Uma experiência visualmente arrebatadora nos seus jogos pictóricos de luz e sombra, na sua noite escuríssima onde mortos e vivos parecem coexistir, na imponência vertical dos edifícios desgastados onde os seus heróis habitam.
Talvez por isso, por esse respeito enorme à personagem, ao seu sofrimento, e ao seu semblante augusto a soltar monólogos acusadores nunca respondidos, Vitalina Varela se revele como o filme de Costa mais preocupado com a tangibilidade e linearidade narrativa, menos ambicioso na exploração de uma estrutura desafiante e original do que Juventude em Marcha ou Cavalo Dinheiro, já não acarretando (ou, pelo menos, não de forma tão acentuada) a mescla passado/presente, realidade/imaginação, que se vinha a tornar uma das marcas enigmáticas da sua obra. Daí que se sinta, também, pela primeira vez em Costa, que o seu novo filme não tenha qualquer interesse em ser um passo em frente aonde o anterior lhe tinha deixado, com toda a sua dimensão labiríntica, ambiguidade estrutural e audácia imaginativa.

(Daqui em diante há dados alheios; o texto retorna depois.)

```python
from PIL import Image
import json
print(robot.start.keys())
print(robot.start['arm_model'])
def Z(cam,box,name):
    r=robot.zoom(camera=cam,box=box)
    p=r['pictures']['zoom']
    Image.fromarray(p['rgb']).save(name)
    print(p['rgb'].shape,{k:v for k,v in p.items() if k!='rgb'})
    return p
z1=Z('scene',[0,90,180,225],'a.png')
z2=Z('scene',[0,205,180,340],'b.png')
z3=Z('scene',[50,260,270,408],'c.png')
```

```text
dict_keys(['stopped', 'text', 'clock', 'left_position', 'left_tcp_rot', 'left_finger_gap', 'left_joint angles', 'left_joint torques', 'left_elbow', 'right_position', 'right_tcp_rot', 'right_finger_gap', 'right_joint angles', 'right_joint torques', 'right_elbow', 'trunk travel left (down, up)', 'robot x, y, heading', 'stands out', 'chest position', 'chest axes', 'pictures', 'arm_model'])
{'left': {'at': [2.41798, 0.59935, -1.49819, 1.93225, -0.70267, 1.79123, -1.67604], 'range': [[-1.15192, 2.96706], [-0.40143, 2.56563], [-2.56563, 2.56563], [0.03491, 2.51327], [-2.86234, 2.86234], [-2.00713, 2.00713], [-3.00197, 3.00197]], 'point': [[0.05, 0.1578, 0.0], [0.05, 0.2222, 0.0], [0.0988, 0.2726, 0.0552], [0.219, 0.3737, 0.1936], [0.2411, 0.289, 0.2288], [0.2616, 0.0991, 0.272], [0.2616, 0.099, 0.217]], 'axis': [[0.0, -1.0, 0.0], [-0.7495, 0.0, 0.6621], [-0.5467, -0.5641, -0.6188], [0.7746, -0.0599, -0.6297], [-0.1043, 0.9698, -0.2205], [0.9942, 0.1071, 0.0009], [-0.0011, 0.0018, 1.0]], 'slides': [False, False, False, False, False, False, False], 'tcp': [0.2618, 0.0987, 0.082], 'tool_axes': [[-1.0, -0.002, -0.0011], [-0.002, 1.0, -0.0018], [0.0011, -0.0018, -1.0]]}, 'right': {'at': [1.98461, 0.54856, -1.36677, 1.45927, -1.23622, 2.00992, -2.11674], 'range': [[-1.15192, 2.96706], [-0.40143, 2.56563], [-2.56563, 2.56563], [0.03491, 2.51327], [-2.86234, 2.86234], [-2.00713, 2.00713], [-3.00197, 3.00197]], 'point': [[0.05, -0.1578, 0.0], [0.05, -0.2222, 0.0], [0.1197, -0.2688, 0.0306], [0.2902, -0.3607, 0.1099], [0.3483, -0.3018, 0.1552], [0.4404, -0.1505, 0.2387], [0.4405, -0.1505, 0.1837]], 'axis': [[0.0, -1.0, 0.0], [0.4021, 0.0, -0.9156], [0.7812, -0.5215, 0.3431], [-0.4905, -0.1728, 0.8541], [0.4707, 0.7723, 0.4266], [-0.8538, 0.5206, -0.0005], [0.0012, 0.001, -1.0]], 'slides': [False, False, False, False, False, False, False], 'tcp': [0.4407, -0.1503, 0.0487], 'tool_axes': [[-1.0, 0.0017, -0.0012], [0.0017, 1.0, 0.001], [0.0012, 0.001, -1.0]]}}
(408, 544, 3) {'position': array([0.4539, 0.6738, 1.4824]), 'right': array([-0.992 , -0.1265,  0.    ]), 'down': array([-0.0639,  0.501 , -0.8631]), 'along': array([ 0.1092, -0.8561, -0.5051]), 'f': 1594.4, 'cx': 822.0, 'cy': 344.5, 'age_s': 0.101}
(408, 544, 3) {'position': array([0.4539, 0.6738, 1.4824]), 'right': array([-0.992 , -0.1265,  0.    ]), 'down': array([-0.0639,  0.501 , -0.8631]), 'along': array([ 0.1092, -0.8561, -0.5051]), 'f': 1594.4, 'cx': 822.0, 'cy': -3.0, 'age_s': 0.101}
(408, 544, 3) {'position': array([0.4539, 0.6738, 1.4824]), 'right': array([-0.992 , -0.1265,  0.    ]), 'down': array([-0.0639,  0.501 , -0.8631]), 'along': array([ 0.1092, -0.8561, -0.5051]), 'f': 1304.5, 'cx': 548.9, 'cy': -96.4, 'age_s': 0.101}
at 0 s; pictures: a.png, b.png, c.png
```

Excepto num sentido: na força visual. O sentido de composição, o rigor dos enquadramentos, a austeridade da mise en scène, tudo isto está cada vez mais depurado em Costa (inefável fotografia de Leonardo Simões), fazendo do seu cinema uma experiência cada vez mais visualmente arrebatadora nos seus jogos pictóricos de luz e sombra, na sua noite escuríssima onde mortos e vivos parecem coexistir, na imponência vertical dos edifícios desgastados onde os seus heróis habitam, na habilidade em fazer da textura dos rostos, das mãos, das roupas e dos cabelos das personagens matéria-prima para um épico magoado de enorme intimidade, e nessa inacreditável capacidade de filmar os olhos… os olhos sofredores dos renegados de Costa que cada vez mais brotam resistência com a mesma intensidade com que a lava sai de um vulcão.
Bastaria isto tudo para referir o inevitável, de que se poderá falar de Vitalina Varela como o filme de Costa mais esperançoso. Mas queremos fazer um último acrescento, o facto de, depois de tanto tempo dentro da casa da protagonista a cair aos poucos, vermos uma outra naquela pequena coda, filmada em Cabo Verde, a ser construída. Talvez seja a recordação de um passado saudoso ou a imagem de um sonho ainda não destruído. Seja o que for, se não for ele, acreditamos que fosse algo tão belo e sereno como esse cenário o que estava escrito na carta que ressuscitou o sorriso jazido de Vitalina.